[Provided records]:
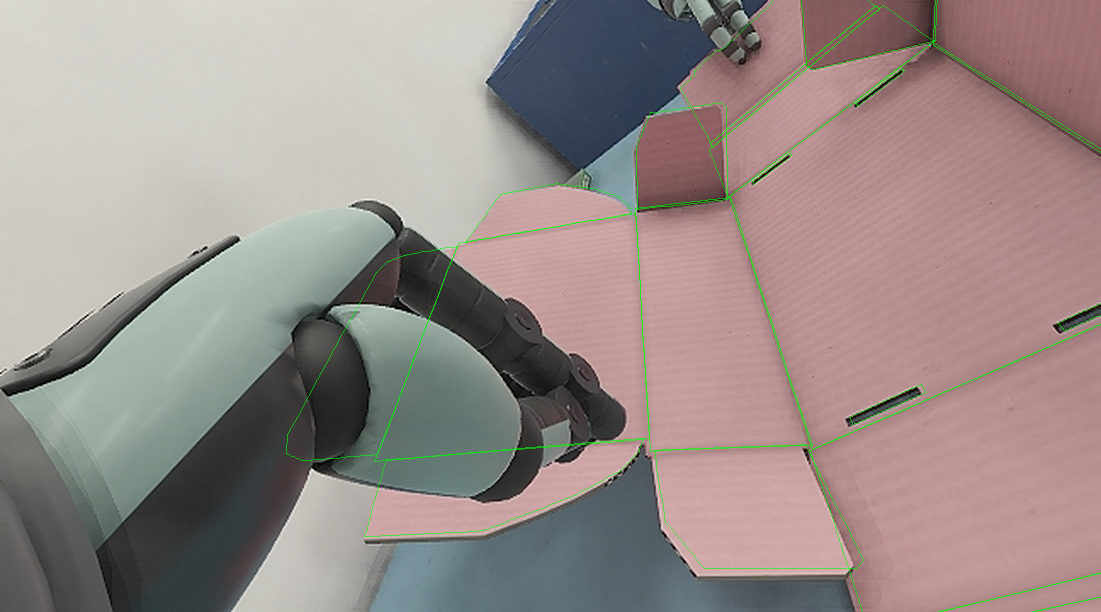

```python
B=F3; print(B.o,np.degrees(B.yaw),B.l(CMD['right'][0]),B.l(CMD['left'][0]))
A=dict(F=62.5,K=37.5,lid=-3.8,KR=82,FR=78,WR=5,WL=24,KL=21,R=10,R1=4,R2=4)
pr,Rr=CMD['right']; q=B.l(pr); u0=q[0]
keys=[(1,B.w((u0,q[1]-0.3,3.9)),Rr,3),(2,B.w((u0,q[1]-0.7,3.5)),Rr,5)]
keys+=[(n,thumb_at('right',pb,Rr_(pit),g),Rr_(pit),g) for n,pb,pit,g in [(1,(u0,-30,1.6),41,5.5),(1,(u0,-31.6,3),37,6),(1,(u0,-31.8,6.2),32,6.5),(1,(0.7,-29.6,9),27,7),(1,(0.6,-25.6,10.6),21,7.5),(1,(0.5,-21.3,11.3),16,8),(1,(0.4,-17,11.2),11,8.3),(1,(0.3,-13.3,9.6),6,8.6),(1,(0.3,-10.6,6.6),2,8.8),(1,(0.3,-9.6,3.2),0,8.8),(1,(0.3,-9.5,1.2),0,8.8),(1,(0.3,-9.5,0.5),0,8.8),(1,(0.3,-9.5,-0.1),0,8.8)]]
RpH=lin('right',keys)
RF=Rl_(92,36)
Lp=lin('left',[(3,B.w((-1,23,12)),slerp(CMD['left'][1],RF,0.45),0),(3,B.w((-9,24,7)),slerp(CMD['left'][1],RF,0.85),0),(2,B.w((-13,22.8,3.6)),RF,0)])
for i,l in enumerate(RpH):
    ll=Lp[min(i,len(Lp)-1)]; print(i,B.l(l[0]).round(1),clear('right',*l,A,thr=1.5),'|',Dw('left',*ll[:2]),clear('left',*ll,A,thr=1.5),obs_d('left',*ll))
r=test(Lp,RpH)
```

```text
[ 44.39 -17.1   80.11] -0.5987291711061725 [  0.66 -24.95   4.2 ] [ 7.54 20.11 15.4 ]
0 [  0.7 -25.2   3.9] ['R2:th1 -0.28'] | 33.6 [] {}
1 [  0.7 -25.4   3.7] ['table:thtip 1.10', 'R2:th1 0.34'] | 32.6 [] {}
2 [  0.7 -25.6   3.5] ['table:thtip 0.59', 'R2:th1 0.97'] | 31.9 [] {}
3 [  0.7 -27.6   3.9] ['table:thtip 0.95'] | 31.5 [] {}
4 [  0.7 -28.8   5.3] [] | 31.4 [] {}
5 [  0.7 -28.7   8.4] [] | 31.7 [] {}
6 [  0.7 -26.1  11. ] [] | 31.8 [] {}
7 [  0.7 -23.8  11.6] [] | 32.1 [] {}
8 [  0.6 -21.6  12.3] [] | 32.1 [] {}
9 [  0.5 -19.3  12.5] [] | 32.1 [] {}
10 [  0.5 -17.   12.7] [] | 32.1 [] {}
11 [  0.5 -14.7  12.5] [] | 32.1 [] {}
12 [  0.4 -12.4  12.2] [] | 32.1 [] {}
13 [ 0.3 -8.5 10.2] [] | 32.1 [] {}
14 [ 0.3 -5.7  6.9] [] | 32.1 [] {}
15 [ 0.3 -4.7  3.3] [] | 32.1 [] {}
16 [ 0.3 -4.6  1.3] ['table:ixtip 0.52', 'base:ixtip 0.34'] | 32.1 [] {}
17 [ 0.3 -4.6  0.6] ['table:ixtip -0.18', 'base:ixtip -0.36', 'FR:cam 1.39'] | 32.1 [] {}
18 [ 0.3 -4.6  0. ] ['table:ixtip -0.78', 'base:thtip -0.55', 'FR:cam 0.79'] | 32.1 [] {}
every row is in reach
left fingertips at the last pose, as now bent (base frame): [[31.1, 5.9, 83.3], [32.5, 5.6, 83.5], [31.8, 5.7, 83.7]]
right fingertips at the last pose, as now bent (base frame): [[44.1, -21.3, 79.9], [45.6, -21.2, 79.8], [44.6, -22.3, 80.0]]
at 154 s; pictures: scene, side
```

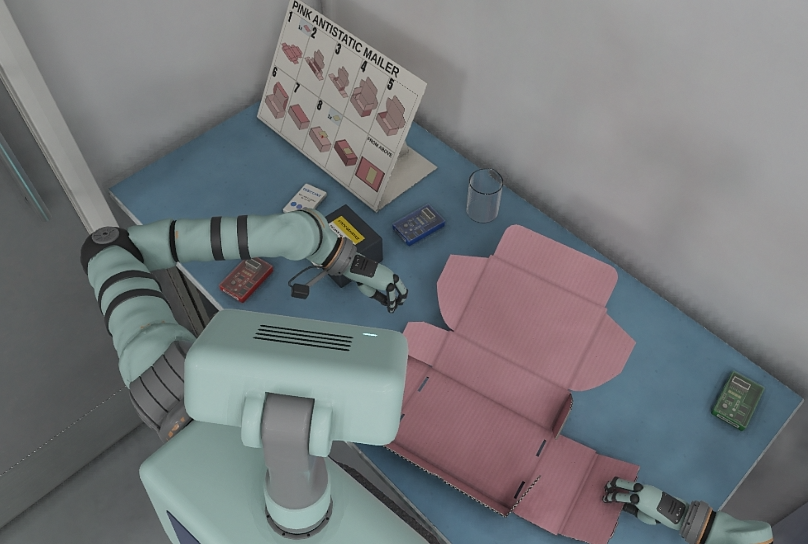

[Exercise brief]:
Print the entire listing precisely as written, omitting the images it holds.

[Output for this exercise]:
```python
B=F3; print(B.o,np.degrees(B.yaw),B.l(CMD['right'][0]),B.l(CMD['left'][0]))
A=dict(F=62.5,K=37.5,lid=-3.8,KR=82,FR=78,WR=5,WL=24,KL=21,R=10,R1=4,R2=4)
pr,Rr=CMD['right']; q=B.l(pr); u0=q[0]
keys=[(1,B.w((u0,q[1]-0.3,3.9)),Rr,3),(2,B.w((u0,q[1]-0.7,3.5)),Rr,5)]
keys+=[(n,thumb_at('right',pb,Rr_(pit),g),Rr_(pit),g) for n,pb,pit,g in [(1,(u0,-30,1.6),41,5.5),(1,(u0,-31.6,3),37,6),(1,(u0,-31.8,6.2),32,6.5),(1,(0.7,-29.6,9),27,7),(1,(0.6,-25.6,10.6),21,7.5),(1,(0.5,-21.3,11.3),16,8),(1,(0.4,-17,11.2),11,8.3),(1,(0.3,-13.3,9.6),6,8.6),(1,(0.3,-10.6,6.6),2,8.8),(1,(0.3,-9.6,3.2),0,8.8),(1,(0.3,-9.5,1.2),0,8.8),(1,(0.3,-9.5,0.5),0,8.8),(1,(0.3,-9.5,-0.1),0,8.8)]]
RpH=lin('right',keys)
RF=Rl_(92,36)
Lp=lin('left',[(3,B.w((-1,23,12)),slerp(CMD['left'][1],RF,0.45),0),(3,B.w((-9,24,7)),slerp(CMD['left'][1],RF,0.85),0),(2,B.w((-13,22.8,3.6)),RF,0)])
for i,l in enumerate(RpH):
    ll=Lp[min(i,len(Lp)-1)]; print(i,B.l(l[0]).round(1),clear('right',*l,A,thr=1.5),'|',Dw('left',*ll[:2]),clear('left',*ll,A,thr=1.5),obs_d('left',*ll))
r=test(Lp,RpH)
```

```text
[ 44.39 -17.1   80.11] -0.5987291711061725 [  0.66 -24.95   4.2 ] [ 7.54 20.11 15.4 ]
0 [  0.7 -25.2   3.9] ['R2:th1 -0.28'] | 33.6 [] {}
1 [  0.7 -25.4   3.7] ['table:thtip 1.10', 'R2:th1 0.34'] | 32.6 [] {}
2 [  0.7 -25.6   3.5] ['table:thtip 0.59', 'R2:th1 0.97'] | 31.9 [] {}
3 [  0.7 -27.6   3.9] ['table:thtip 0.95'] | 31.5 [] {}
4 [  0.7 -28.8   5.3] [] | 31.4 [] {}
5 [  0.7 -28.7   8.4] [] | 31.7 [] {}
6 [  0.7 -26.1  11. ] [] | 31.8 [] {}
7 [  0.7 -23.8  11.6] [] | 32.1 [] {}
8 [  0.6 -21.6  12.3] [] | 32.1 [] {}
9 [  0.5 -19.3  12.5] [] | 32.1 [] {}
10 [  0.5 -17.   12.7] [] | 32.1 [] {}
11 [  0.5 -14.7  12.5] [] | 32.1 [] {}
12 [  0.4 -12.4  12.2] [] | 32.1 [] {}
13 [ 0.3 -8.5 10.2] [] | 32.1 [] {}
14 [ 0.3 -5.7  6.9] [] | 32.1 [] {}
15 [ 0.3 -4.7  3.3] [] | 32.1 [] {}
16 [ 0.3 -4.6  1.3] ['table:ixtip 0.52', 'base:ixtip 0.34'] | 32.1 [] {}
17 [ 0.3 -4.6  0.6] ['table:ixtip -0.18', 'base:ixtip -0.36', 'FR:cam 1.39'] | 32.1 [] {}
18 [ 0.3 -4.6  0. ] ['table:ixtip -0.78', 'base:thtip -0.55', 'FR:cam 0.79'] | 32.1 [] {}
every row is in reach
left fingertips at the last pose, as now bent (base frame): [[31.1, 5.9, 83.3], [32.5, 5.6, 83.5], [31.8, 5.7, 83.7]]
right fingertips at the last pose, as now bent (base frame): [[44.1, -21.3, 79.9], [45.6, -21.2, 79.8], [44.6, -22.3, 80.0]]
at 154 s; pictures: scene, side
```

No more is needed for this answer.